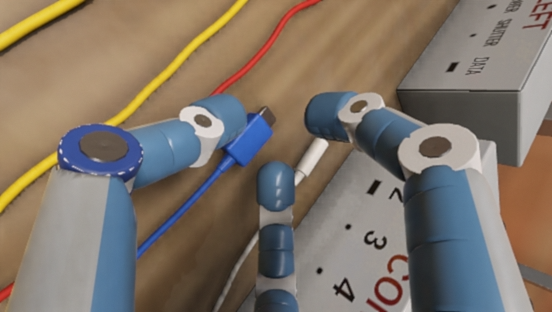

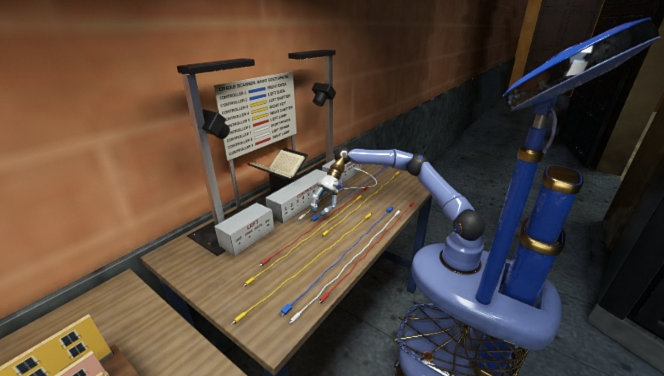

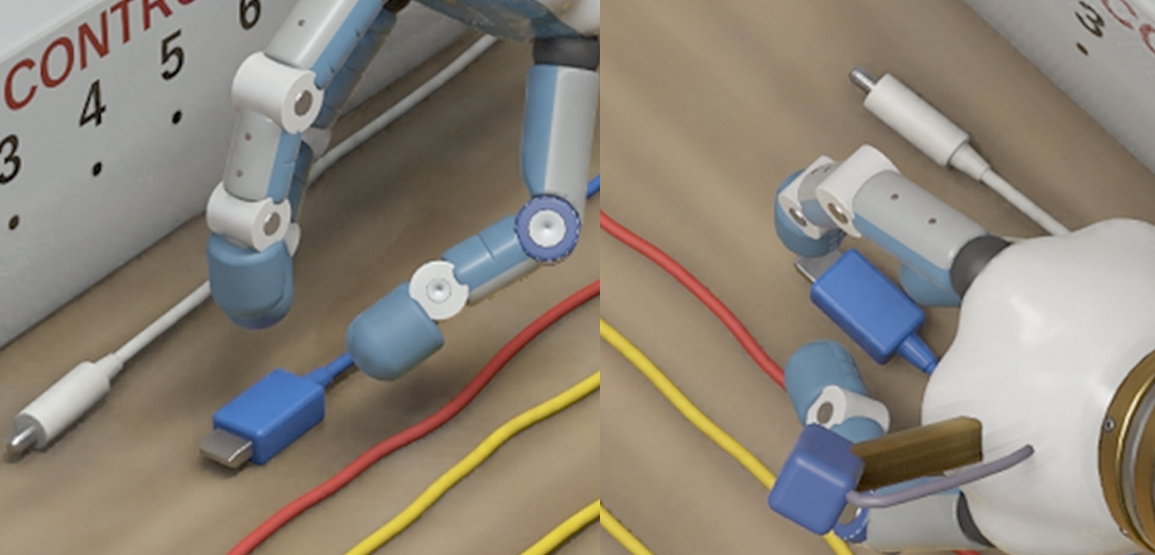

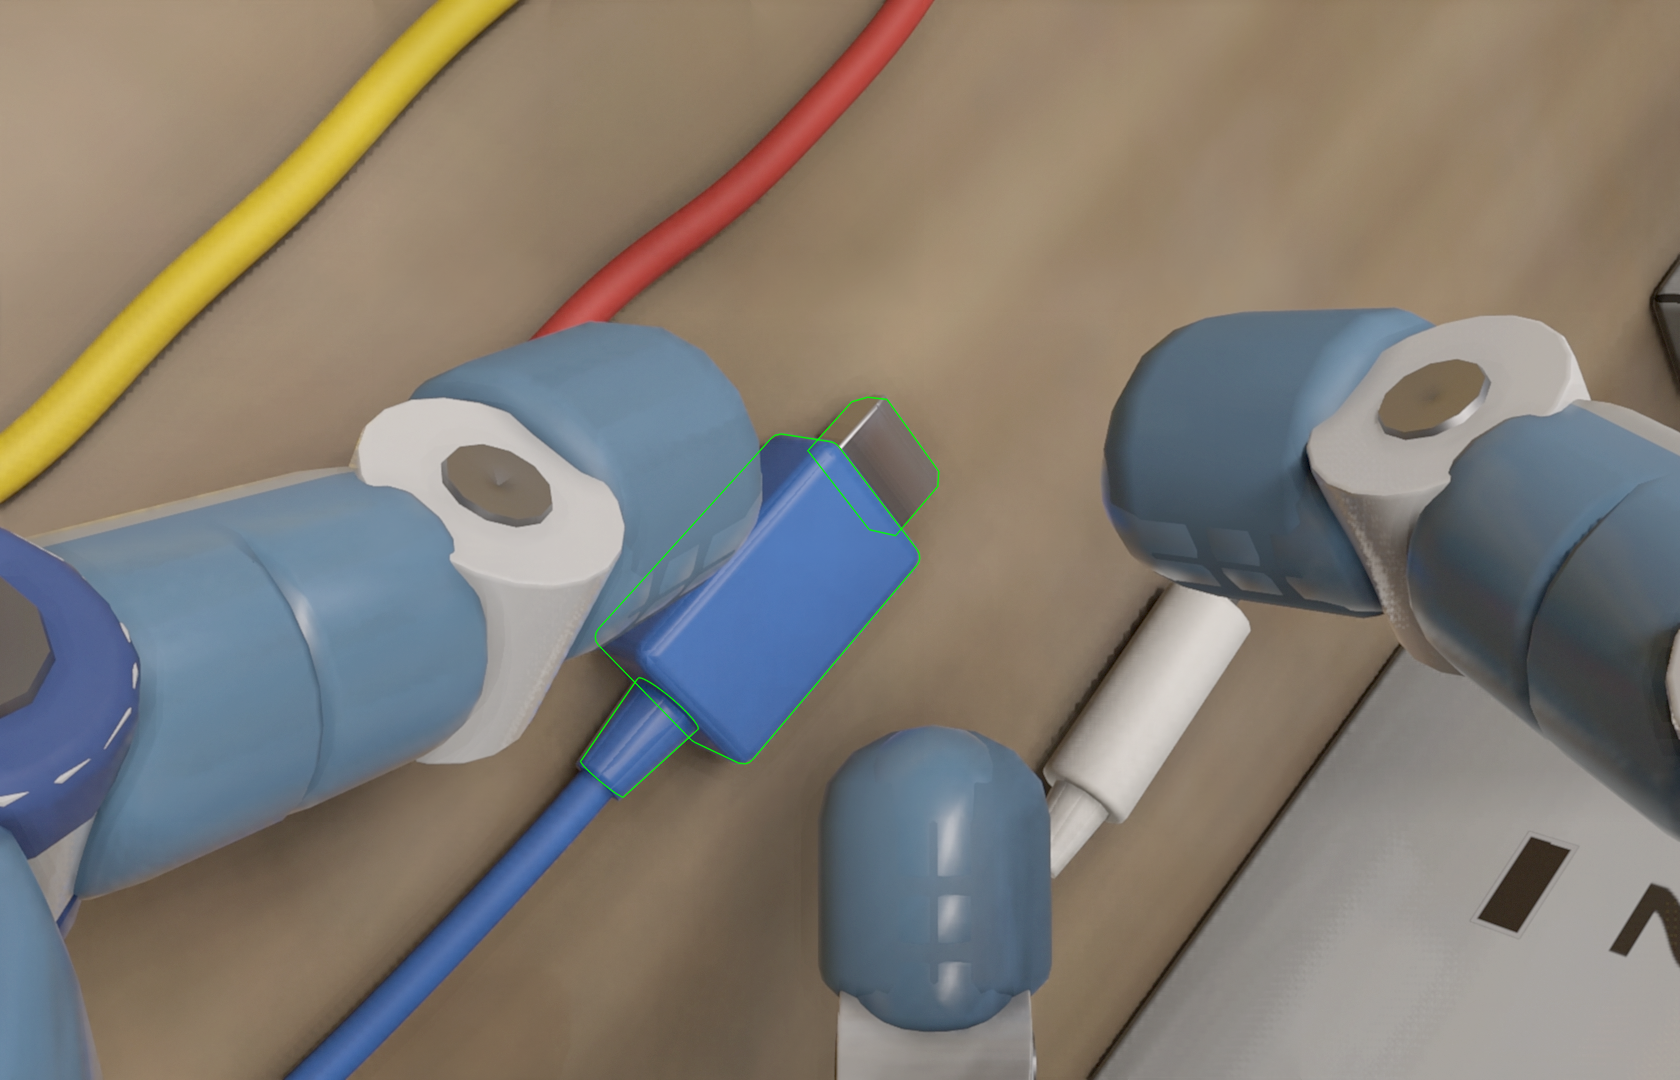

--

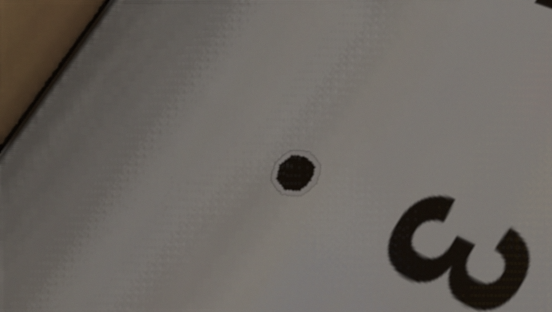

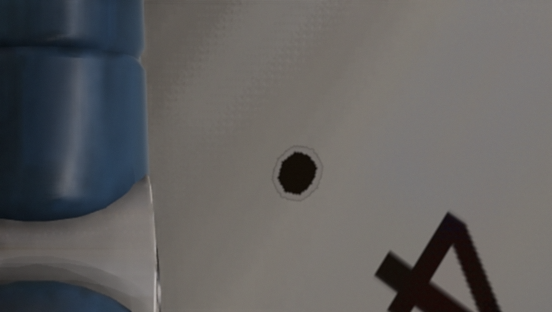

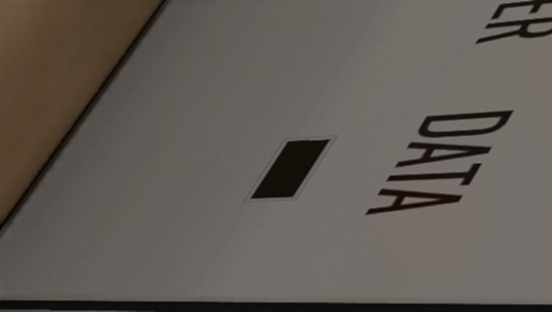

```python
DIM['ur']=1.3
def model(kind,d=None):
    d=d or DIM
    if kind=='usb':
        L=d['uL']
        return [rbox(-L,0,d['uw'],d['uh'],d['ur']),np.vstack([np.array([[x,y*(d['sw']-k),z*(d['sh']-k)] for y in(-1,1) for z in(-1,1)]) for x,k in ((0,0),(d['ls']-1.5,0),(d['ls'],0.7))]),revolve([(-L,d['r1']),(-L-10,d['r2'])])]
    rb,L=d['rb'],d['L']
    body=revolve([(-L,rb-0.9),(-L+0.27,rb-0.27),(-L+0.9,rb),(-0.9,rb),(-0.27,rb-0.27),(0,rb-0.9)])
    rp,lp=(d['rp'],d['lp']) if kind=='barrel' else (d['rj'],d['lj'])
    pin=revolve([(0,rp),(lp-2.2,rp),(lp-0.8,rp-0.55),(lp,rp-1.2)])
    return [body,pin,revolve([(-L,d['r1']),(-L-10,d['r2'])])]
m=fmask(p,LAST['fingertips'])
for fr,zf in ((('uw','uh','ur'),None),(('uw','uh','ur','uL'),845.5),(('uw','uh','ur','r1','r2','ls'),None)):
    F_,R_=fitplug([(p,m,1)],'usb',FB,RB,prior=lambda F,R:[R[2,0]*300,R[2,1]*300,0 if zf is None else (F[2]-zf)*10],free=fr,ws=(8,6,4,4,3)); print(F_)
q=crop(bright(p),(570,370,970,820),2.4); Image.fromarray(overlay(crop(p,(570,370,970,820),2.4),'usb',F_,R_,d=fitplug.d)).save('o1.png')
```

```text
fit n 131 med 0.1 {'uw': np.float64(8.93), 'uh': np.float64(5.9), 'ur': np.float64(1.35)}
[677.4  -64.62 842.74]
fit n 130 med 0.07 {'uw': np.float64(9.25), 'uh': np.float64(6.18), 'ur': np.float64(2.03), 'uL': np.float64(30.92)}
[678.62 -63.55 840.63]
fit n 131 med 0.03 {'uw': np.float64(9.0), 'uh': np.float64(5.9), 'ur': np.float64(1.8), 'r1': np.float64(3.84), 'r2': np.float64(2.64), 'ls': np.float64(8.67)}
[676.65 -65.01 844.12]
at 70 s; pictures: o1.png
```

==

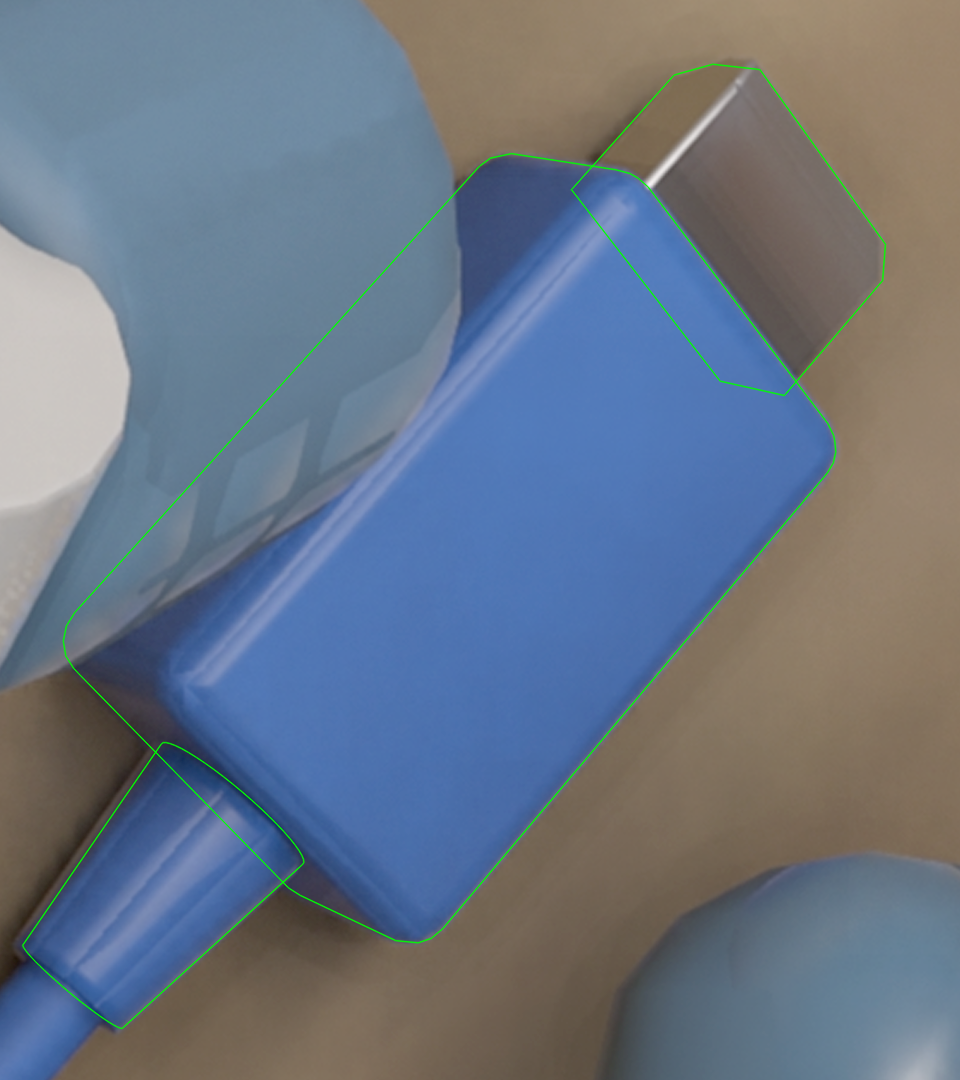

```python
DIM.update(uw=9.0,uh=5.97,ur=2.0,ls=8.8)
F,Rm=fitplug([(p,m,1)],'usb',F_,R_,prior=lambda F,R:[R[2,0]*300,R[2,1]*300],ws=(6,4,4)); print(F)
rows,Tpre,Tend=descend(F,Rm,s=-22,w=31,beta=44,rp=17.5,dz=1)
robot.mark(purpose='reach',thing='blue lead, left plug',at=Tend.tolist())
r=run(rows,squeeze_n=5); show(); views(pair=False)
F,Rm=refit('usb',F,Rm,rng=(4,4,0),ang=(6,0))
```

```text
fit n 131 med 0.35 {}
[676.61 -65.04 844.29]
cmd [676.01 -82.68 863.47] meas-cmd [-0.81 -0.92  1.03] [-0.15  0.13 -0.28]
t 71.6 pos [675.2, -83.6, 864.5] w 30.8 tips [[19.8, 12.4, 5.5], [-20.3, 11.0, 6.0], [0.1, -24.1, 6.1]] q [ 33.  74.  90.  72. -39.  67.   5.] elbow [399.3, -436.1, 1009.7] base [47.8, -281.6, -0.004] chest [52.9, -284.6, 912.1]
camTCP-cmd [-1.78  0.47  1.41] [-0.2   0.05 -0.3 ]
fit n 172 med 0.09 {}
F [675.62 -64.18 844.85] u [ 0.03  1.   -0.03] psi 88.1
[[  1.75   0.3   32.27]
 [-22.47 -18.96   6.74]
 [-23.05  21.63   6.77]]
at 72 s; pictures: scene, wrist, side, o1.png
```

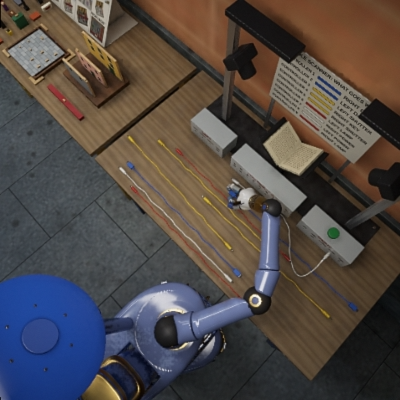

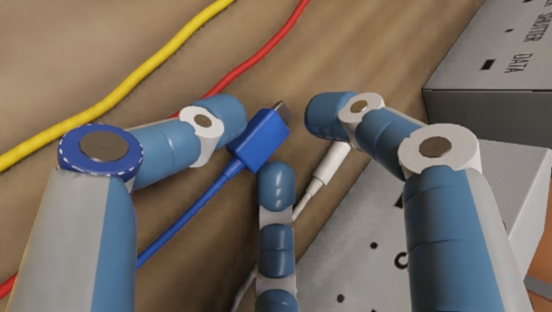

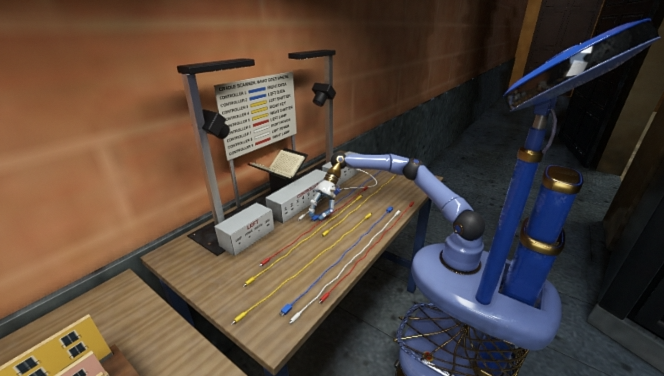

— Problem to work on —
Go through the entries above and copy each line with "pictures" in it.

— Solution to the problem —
at 70 s; pictures: o1.png
at 72 s; pictures: scene, wrist, side, o1.png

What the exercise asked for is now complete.